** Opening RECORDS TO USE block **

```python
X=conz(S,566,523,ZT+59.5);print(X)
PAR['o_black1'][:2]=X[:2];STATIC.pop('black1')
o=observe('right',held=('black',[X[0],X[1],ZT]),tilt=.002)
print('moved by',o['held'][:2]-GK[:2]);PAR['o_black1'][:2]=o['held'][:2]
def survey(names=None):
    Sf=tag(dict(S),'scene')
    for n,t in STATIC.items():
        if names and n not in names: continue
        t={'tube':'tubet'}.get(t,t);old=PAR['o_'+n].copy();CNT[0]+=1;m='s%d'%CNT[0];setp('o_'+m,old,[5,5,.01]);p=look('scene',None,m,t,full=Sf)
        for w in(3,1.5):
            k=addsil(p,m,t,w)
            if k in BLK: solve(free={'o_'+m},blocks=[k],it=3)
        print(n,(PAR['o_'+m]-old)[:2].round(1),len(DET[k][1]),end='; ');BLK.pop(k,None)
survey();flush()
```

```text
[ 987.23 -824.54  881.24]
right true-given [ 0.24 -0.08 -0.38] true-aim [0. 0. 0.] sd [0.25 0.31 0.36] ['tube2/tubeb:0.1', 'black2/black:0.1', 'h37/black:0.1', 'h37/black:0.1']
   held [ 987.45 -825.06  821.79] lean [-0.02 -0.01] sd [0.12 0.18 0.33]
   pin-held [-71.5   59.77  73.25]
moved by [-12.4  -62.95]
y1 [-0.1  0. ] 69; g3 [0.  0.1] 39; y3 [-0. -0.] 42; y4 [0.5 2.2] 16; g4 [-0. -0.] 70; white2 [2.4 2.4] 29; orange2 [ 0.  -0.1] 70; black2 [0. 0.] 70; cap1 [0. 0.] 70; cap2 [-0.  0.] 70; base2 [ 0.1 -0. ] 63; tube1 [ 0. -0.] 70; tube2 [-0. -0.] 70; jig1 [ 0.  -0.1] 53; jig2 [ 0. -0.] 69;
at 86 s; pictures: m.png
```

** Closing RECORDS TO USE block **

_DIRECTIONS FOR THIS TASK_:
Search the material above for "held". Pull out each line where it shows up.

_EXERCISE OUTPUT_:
o=observe('right',held=('black',[X[0],X[1],ZT]),tilt=.002)
print('moved by',o['held'][:2]-GK[:2]);PAR['o_black1'][:2]=o['held'][:2]
   held [ 987.45 -825.06  821.79] lean [-0.02 -0.01] sd [0.12 0.18 0.33]
   pin-held [-71.5   59.77  73.25]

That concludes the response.